John Paul II in his 1995 encyclical letter Evangelium Vitae reminds us, “when the sense of God is lost, there is also a tendency to lose the sense of man, of his dignity and his life; in turn, the systematic violation of the moral law, especially in the serious matter of respect for human life and its dignity, produces a kind of progressive darkening of the capacity to discern God’s living and saving presence” (no. 21). Admittedly, I have seen the danger of the reduction of humanity which results in a loss of dignity of the individual person. Days when I struggle with patience, I sometimes reduce my children as tasks to be managed and the ultimate goal is getting them to bedtime by the arbitrary deadline I impose on the family.

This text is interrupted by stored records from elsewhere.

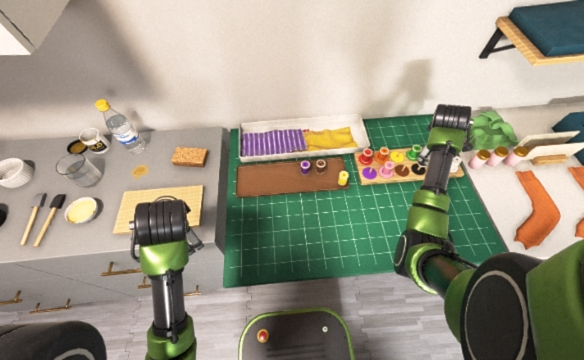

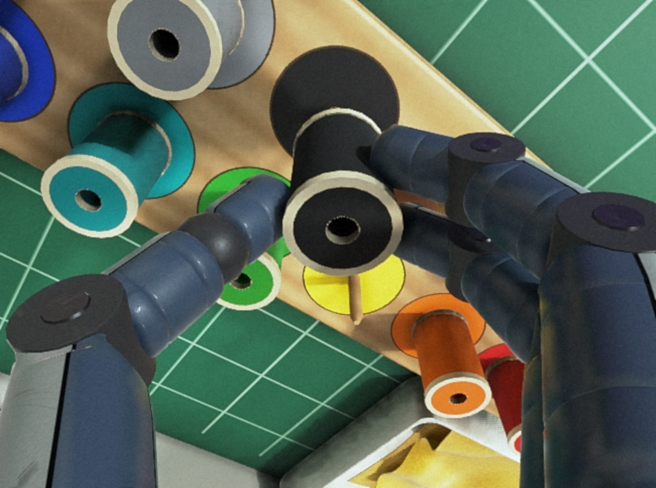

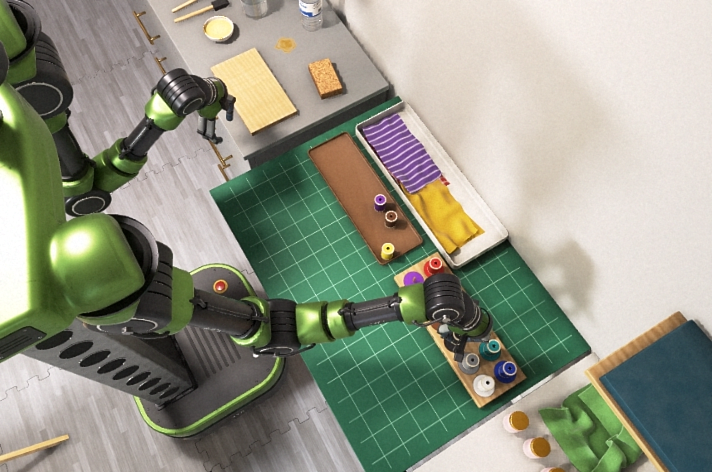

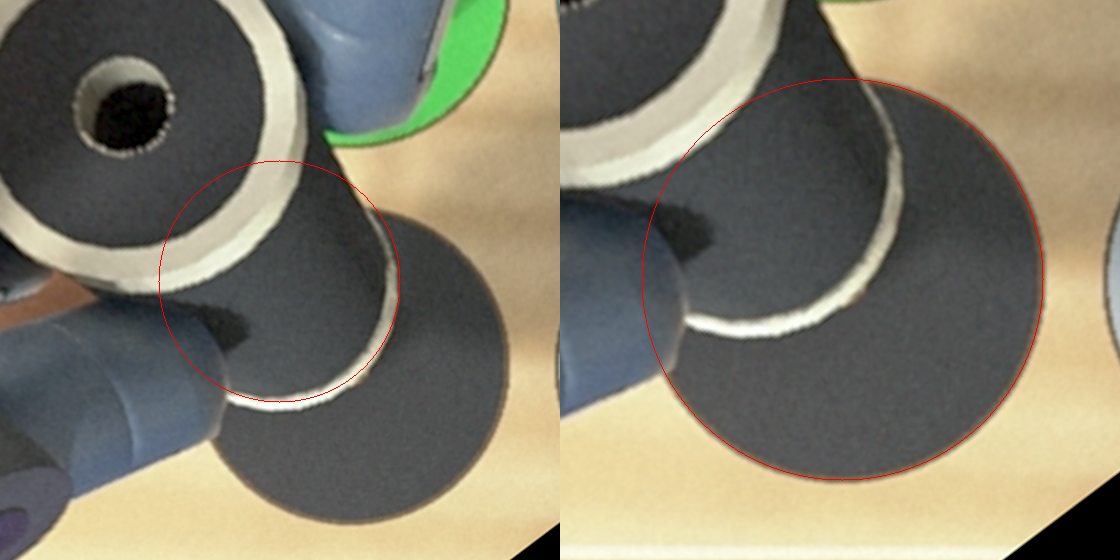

As a person with OCD, it is a daily battle to combat my compulsive urges for order and stability. Unfortunately, my control-everything mindset does not simply reside in my home-life—it seeps into the workplace as well. I get to be so goal-driven and task-oriented that sometimes I miss the entire purpose of my job [and well, any job for that matter]—to help others! Over the past couple weeks, I sought out acknowledgement from the superiors in my department and I got a little frustrated when I did not constantly receive “corporate praise”.

St. Teresa of Avila once said, “There is more value in a little study of humility and in a single act of it than in all the knowledge in the world.” I would do well to heed this advice. I am grateful I came across the saint’s words as I began a fresh week. Focusing on the virtue of humility got my mind thinking. Eventually, my thoughts landed on a book from our living room bookshelf—Max Lucado’s You are Special. A staple in any children’s library, this is a story that I relate to more and more with each passing year. As amazing and wise as John Paul II and Teresa of Avila, are God mysteriously stirred the story of the Wemmicks in my long-term memory bank to remind myself the true meaning of life! Let me explain:

god be merciful

  1. God is a Merciful Judge: The tale begins with the average day for wooden creatures known as Wemmicks. Tirelessly, grey dots and golden stars are being placed on each individual. Dots represent a defect in a Wemmick whereas stars signify a positive attribute. All the Wemmicks were created by the same woodcarver—Eli. Punchinello is a Wemmick who receives only grey dots—and a lot of them! Over the course of the book, he gets to encounter an unblemished Wemmick without the stain of either dots or stars. Punchinello learns that visiting Eli on his hilltop residence grants Wemmicks the knowledge that they do not have to be defined by the type of markings they gave each other, and we even find out that the love of Eli prohibits dots or stars from sticking to the wooden creatures!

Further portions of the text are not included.